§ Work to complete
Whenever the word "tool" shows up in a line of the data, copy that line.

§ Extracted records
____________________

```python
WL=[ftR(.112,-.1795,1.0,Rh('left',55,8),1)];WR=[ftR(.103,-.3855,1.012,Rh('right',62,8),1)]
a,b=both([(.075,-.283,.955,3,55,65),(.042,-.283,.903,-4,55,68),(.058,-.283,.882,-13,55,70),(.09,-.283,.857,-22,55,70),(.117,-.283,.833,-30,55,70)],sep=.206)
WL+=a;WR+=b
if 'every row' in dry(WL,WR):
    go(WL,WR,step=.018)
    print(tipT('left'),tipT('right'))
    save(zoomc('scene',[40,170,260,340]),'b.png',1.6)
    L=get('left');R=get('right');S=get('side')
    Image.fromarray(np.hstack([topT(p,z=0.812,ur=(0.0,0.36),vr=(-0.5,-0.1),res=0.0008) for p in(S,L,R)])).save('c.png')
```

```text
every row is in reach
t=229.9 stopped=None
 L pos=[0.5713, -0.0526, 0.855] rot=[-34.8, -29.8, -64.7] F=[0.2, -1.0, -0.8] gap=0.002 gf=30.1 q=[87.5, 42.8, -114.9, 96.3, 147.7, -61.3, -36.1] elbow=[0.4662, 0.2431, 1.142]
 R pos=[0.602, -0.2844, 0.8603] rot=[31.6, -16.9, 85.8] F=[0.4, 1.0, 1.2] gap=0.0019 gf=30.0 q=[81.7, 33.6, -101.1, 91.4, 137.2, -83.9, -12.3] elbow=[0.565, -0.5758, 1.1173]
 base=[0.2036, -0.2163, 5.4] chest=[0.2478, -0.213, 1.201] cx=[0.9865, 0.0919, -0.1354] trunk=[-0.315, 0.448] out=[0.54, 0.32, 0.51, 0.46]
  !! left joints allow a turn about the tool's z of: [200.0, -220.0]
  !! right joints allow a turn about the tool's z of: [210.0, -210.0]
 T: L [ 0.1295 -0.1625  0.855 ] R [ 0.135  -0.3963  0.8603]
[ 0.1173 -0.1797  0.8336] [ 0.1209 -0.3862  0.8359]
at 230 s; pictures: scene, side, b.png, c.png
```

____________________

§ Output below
  !! left joints allow a turn about the tool's z of: [200.0, -220.0]
  !! right joints allow a turn about the tool's z of: [210.0, -210.0]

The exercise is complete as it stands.